Not because Trump was The Messiah, but because exiting the pandemic companies realized they could gouge customers on products we need, like groceries and gas, and there was very little we could do about it. A reality that’s unlikely to be curtailed under either a Trump or Harris administration.

Nevertheless, the stock market is the primary economic indicator DJT has pointed to time-and-again, in and out of office as proof of economic strength; ergo, if Trump were in office right now, he’d be gloating to hog heaven about how strong the stock market is.

Furthermore, the main takeaway is: no matter who is president, Wall Street and its house of cards is always up to some new gimmick, that’s always the same old gimmick, just with a slightly different twist. 

Like heroin junkies they cannot help themselves. Every five to ten years like clockwork their speculative bets break America’s piggy bank—for which they should be held accountable—but are not by a congress that fails to provide proper oversight and regulation — WHICH OF COURSE THE GOP DEFINITELY DOESN’T WANT.
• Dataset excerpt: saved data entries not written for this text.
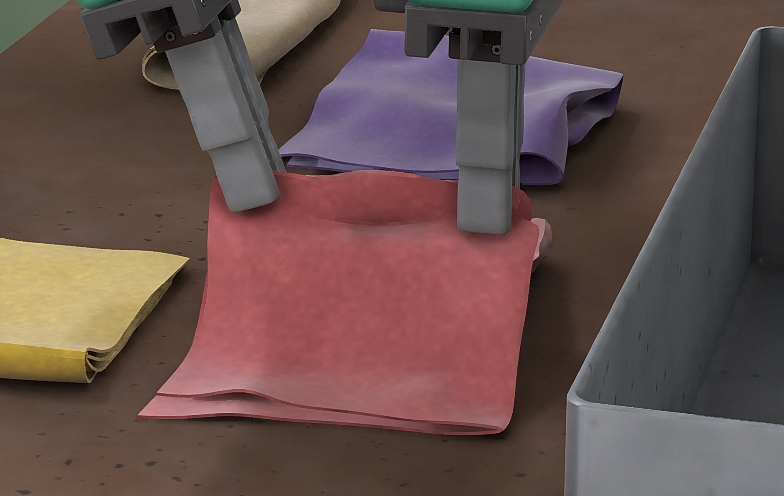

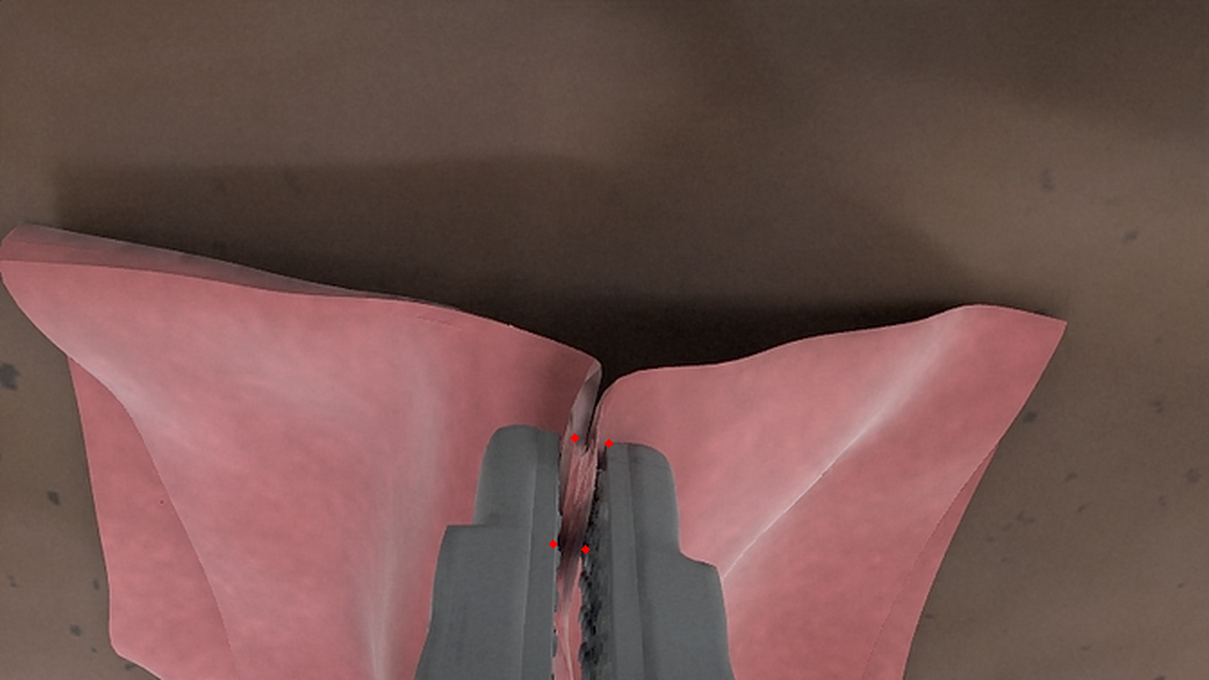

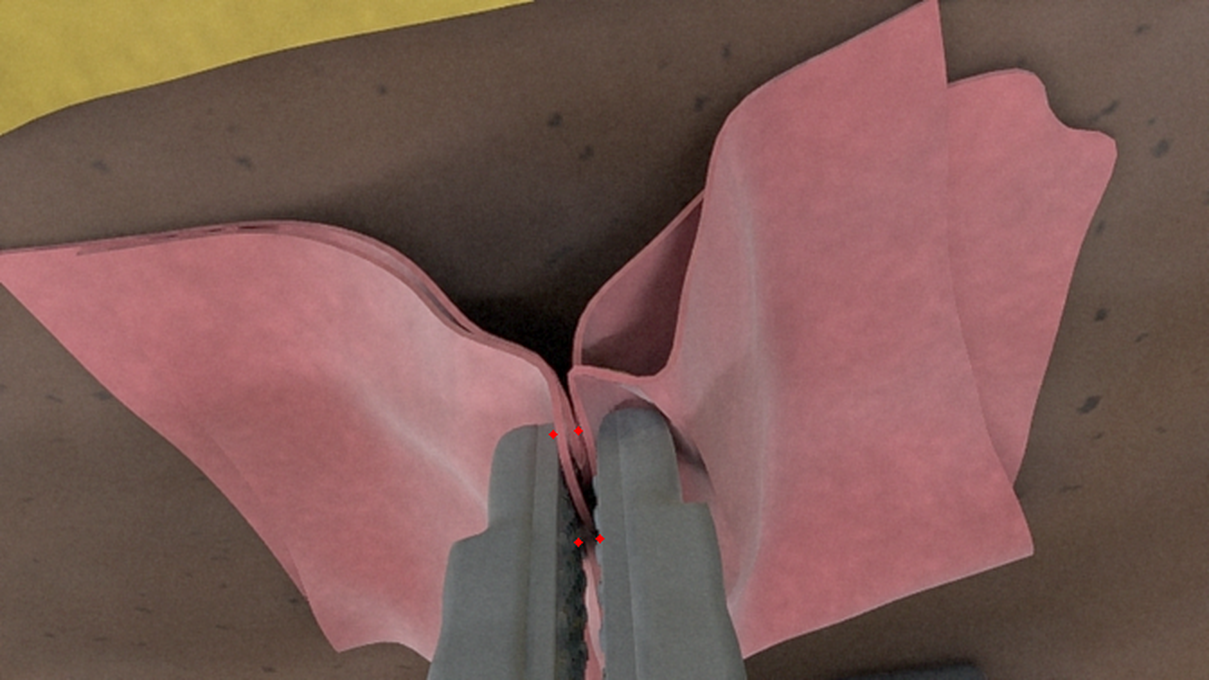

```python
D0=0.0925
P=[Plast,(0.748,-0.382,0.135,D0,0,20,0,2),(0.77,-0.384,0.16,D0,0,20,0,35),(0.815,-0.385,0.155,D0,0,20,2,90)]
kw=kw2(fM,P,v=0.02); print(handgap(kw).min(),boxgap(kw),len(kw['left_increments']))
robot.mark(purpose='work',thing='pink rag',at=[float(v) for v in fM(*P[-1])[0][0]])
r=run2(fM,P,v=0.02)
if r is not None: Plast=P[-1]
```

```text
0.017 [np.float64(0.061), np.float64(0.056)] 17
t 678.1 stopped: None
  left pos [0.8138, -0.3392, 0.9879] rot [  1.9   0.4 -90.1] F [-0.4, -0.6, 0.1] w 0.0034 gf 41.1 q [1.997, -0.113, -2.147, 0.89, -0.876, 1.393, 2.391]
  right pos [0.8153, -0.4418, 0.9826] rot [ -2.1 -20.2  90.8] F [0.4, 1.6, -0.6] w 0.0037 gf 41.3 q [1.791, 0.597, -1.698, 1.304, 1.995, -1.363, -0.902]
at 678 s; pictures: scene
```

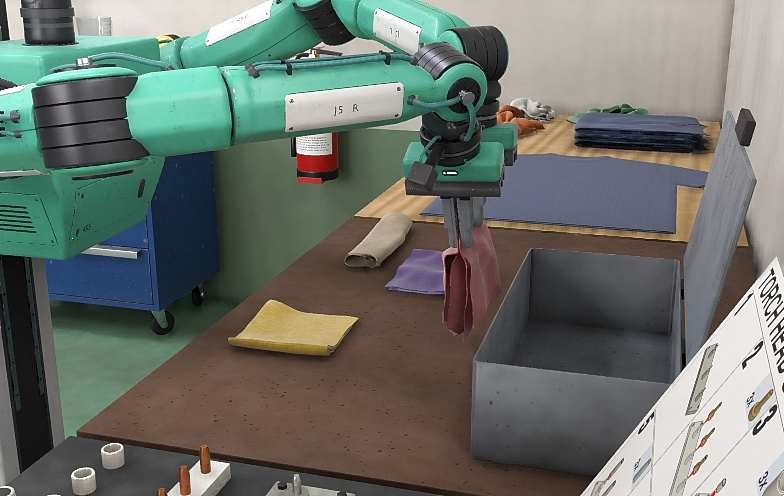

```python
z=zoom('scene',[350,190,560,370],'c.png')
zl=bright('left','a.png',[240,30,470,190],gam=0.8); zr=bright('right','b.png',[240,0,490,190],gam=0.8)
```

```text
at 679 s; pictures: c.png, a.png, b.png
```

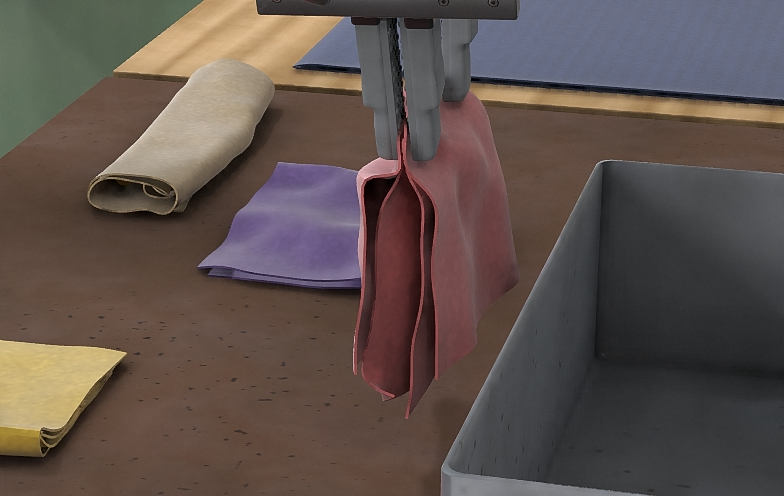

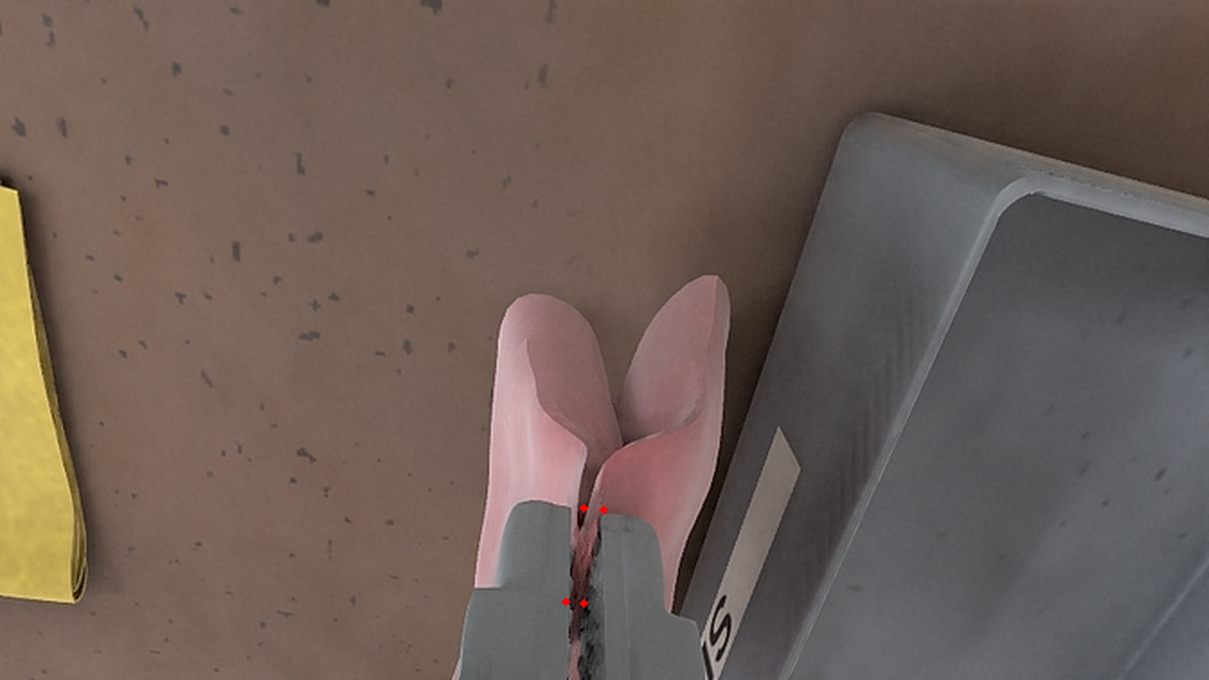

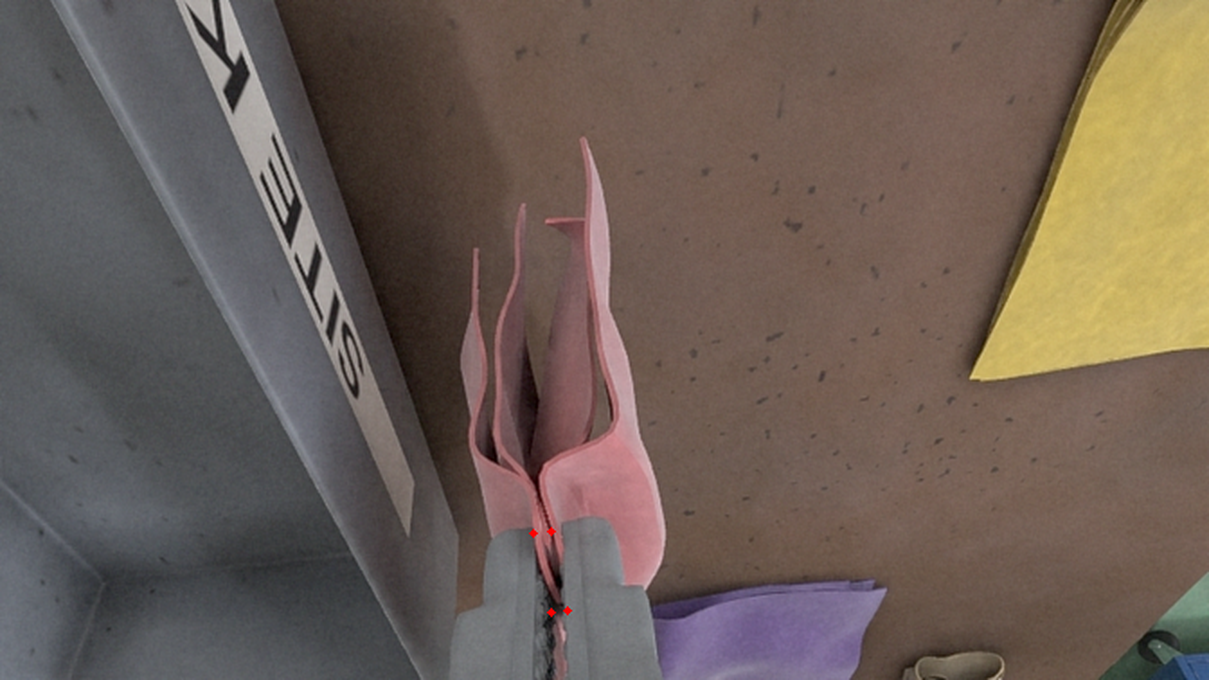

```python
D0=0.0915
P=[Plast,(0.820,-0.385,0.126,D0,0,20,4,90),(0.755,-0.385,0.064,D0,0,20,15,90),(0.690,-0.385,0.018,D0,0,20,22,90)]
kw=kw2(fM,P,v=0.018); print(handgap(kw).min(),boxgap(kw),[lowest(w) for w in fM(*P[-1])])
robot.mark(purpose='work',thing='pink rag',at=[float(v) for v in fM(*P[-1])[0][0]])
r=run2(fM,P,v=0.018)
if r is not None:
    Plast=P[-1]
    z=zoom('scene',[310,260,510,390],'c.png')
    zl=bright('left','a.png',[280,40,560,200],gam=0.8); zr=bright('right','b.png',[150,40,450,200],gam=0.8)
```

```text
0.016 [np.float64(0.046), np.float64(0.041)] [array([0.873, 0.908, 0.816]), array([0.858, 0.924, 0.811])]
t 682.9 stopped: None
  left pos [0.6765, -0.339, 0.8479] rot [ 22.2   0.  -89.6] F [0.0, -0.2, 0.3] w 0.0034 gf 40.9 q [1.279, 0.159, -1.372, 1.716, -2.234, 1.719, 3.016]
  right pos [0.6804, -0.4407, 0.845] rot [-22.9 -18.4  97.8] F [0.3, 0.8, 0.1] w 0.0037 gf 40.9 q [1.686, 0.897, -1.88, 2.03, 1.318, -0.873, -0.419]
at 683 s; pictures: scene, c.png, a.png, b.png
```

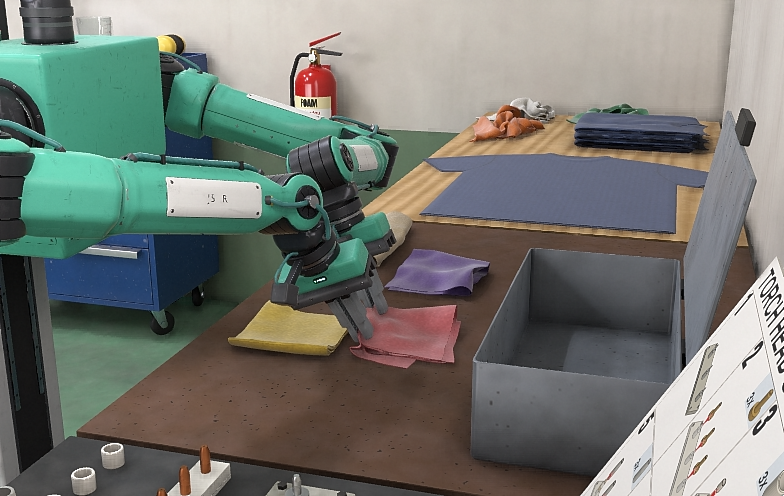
Generally, The Insiders get their own money out before everyday folks are left holding the bag. In the bag is a recession, layoffs, housing crashes and other excrement.

We’ll have to see if the unwinding of the carry trade is over. According to some analysts, it’s only 50 to 60% unwound. 

Kit Juckes, a global strategist imparted his stance on the unfolding saga, in a message to his clients last Monday, as reported by CNN, writing:

“You can’t unwind the biggest carry trade the world has ever seen without breaking a few heads.”